Data-Driven Methods for Reduced Order Models, System Identification, and Feedback Control

Abstract

Data-driven modeling is an essential tool for understanding and controlling complex physical systems, particularly when first-principles models are incomplete or unavailable. We develop three distinct methodologies for learning dynamical systems from limited, noisy, and real-world data. We introduce a reduced-order modeling framework to capture the initial ejection dynamics of turbulent plumes directly from video. By combining Otsu's thresholding with a concentric-circle search to extract plume geometries, we construct interpretable low-dimensional representations of formation dynamics. Validated on unseen video data, this approach accurately recovers rapid transients that are unaddressed by classical Gaussian models and intractable for real-time computational fluid dynamics.
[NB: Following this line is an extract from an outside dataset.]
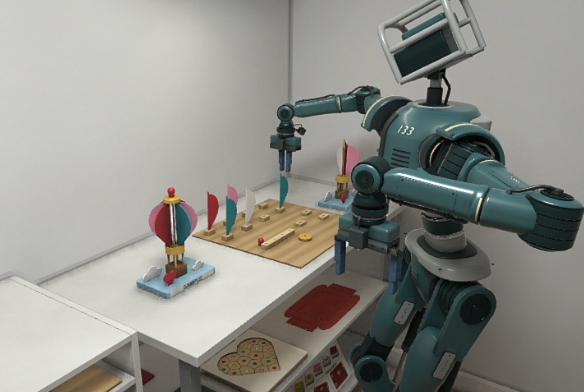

We present an all-at-once methodology for learning systems of ordinary differential equations (ODEs) from scarce, partial, and noisy observations. This formulation utilizes a sparse recovery strategy over a function library while jointly employing reproducing kernel Hilbert space (RKHS) theory for state estimation and discretization. The approach demonstrates high sampling efficiency and robustness to noise, outperforming existing algorithms in equation discovery. We develop a stability-constrained Neural Ordinary Differential Equation (NODE) framework for learning asymptotically stable systems exhibiting multi-attractor and hysteretic dynamics. The learned model guarantees trajectory stability throughout the state space, enabling tractable feedback control policies capable of navigating nontrivial bifurcations and hysteresis loops. Collectively, these contributions advance data-efficient modeling by integrating reduced-order methods, sparse equation discovery, and stability-enforced neural networks for real-time inference and control.